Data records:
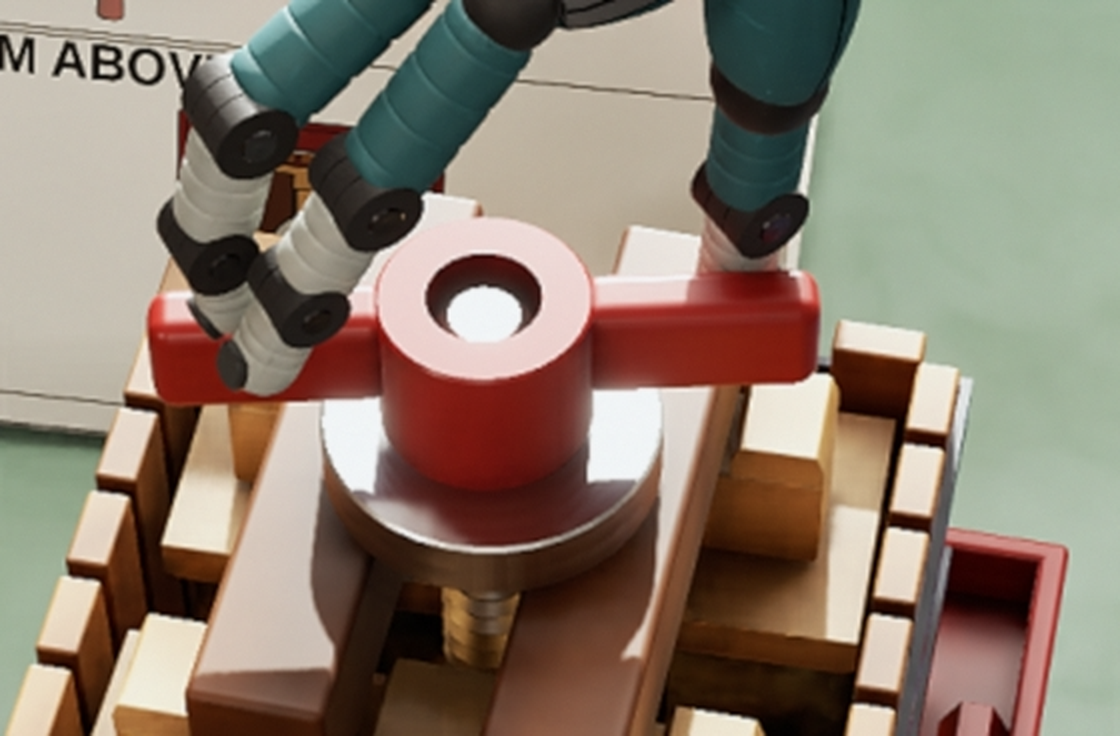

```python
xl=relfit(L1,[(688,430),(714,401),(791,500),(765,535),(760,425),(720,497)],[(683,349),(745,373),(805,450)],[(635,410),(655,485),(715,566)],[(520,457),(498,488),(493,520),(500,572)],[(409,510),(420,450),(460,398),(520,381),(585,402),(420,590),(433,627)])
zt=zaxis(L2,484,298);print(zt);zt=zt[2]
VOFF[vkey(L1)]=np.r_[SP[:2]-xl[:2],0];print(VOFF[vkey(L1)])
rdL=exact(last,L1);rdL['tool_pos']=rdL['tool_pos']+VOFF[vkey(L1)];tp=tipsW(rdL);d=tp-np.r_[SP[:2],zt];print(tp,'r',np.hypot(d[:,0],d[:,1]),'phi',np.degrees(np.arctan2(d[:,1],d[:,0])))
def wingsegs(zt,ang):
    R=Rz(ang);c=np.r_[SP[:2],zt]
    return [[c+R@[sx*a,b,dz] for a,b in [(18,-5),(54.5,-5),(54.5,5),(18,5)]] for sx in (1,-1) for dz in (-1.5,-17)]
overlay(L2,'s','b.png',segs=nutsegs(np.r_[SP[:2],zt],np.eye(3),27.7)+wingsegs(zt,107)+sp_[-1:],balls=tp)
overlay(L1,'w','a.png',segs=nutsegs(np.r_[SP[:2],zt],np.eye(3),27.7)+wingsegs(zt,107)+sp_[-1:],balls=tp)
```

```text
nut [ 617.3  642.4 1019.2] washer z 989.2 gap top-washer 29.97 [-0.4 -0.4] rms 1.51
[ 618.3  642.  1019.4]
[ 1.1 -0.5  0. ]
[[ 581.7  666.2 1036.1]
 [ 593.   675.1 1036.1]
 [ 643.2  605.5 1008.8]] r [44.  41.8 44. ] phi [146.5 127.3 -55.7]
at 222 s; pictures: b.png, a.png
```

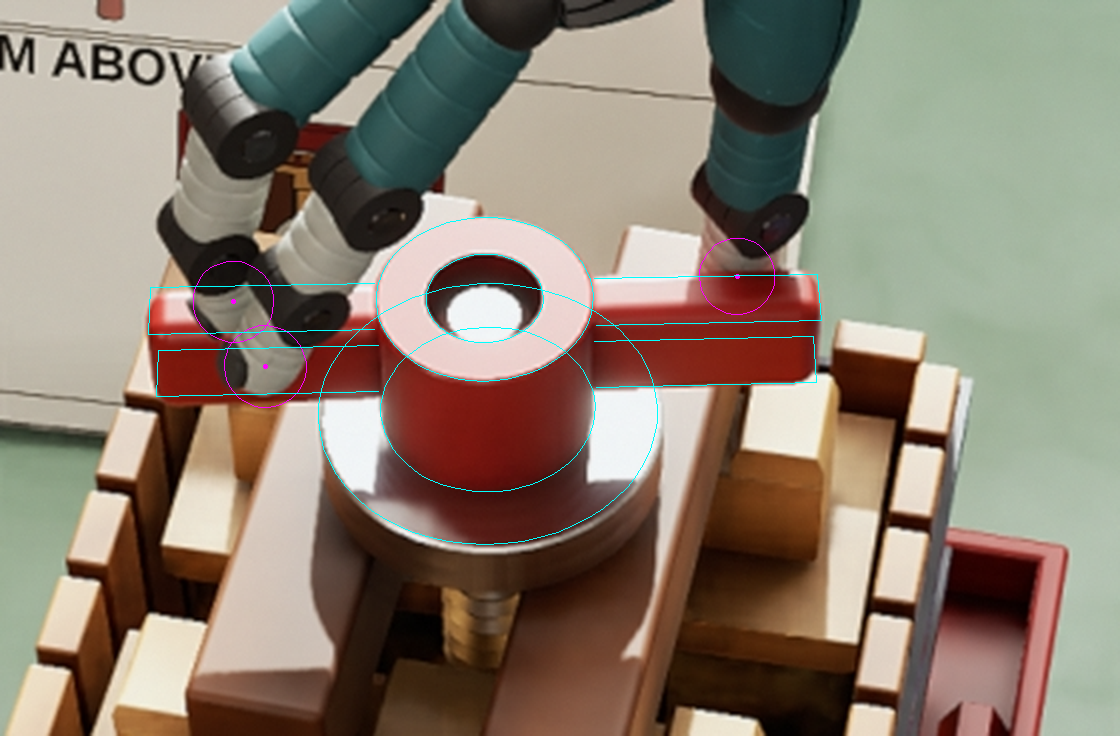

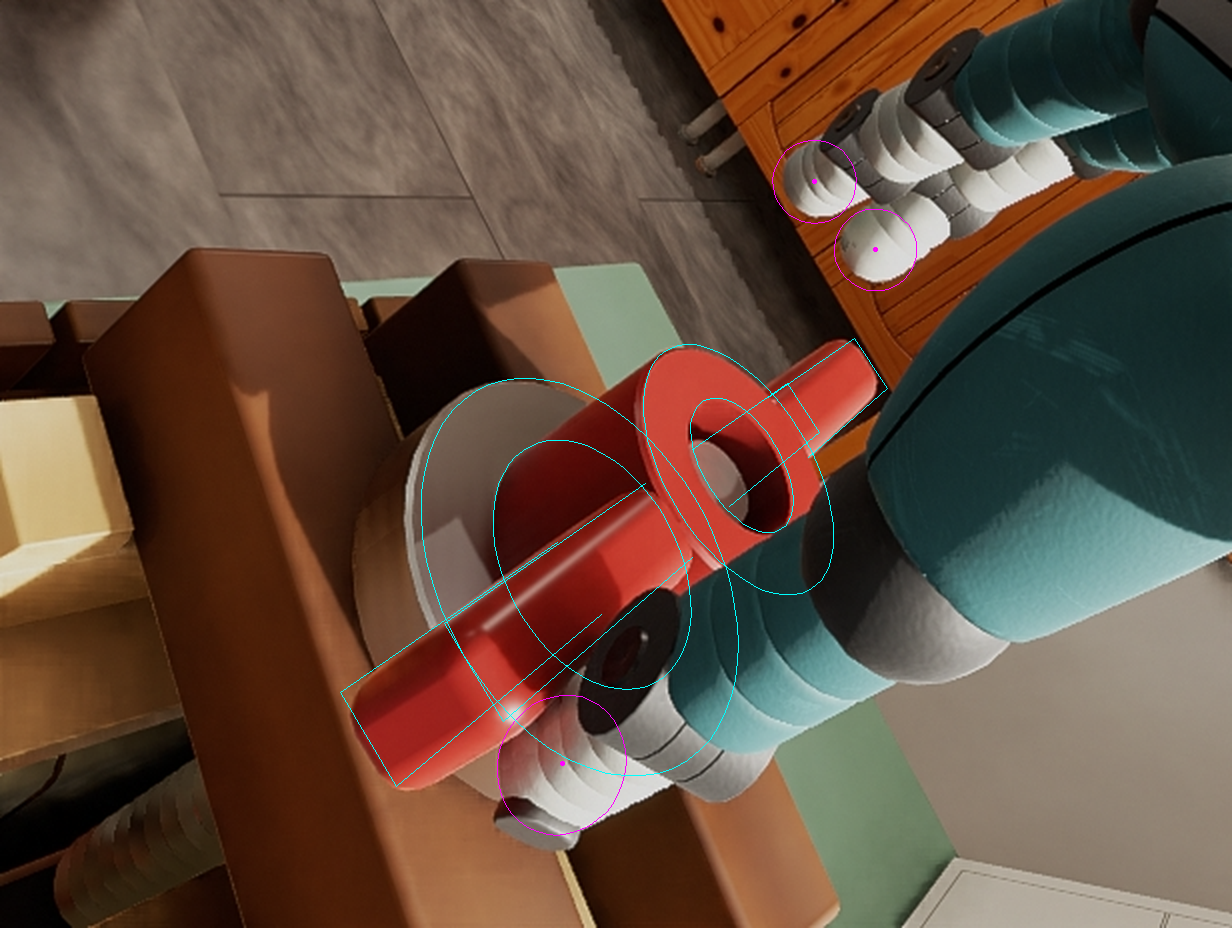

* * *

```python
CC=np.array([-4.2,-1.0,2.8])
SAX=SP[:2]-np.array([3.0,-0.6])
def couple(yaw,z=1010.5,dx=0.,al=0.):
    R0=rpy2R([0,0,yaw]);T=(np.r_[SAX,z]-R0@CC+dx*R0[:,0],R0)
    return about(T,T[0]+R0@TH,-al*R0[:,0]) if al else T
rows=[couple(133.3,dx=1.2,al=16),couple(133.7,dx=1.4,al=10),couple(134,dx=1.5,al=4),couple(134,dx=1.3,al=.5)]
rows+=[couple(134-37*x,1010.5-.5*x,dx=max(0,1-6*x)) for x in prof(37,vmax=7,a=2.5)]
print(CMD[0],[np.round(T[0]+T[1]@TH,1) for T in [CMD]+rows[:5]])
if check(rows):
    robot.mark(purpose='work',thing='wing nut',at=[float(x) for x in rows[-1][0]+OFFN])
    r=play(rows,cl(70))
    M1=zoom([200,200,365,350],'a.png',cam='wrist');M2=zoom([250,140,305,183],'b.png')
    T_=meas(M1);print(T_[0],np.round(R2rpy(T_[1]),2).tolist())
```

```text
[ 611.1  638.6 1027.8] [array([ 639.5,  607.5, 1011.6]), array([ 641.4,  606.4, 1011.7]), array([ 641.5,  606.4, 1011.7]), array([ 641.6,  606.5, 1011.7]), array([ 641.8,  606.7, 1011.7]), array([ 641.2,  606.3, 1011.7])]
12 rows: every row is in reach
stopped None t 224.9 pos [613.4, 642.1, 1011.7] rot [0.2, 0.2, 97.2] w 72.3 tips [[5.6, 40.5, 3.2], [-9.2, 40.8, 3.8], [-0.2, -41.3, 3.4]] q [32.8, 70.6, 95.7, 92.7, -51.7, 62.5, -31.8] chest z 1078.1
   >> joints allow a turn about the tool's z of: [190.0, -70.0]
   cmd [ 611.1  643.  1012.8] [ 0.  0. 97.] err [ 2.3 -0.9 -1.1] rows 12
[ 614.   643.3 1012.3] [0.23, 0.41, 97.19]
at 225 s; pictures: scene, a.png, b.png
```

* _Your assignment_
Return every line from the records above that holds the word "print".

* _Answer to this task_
zt=zaxis(L2,484,298);print(zt);zt=zt[2]
VOFF[vkey(L1)]=np.r_[SP[:2]-xl[:2],0];print(VOFF[vkey(L1)])
rdL=exact(last,L1);rdL['tool_pos']=rdL['tool_pos']+VOFF[vkey(L1)];tp=tipsW(rdL);d=tp-np.r_[SP[:2],zt];print(tp,'r',np.hypot(d[:,0],d[:,1]),'phi',np.degrees(np.arctan2(d[:,1],d[:,0])))
print(CMD[0],[np.round(T[0]+T[1]@TH,1) for T in [CMD]+rows[:5]])
    T_=meas(M1);print(T_[0],np.round(R2rpy(T_[1]),2).tolist())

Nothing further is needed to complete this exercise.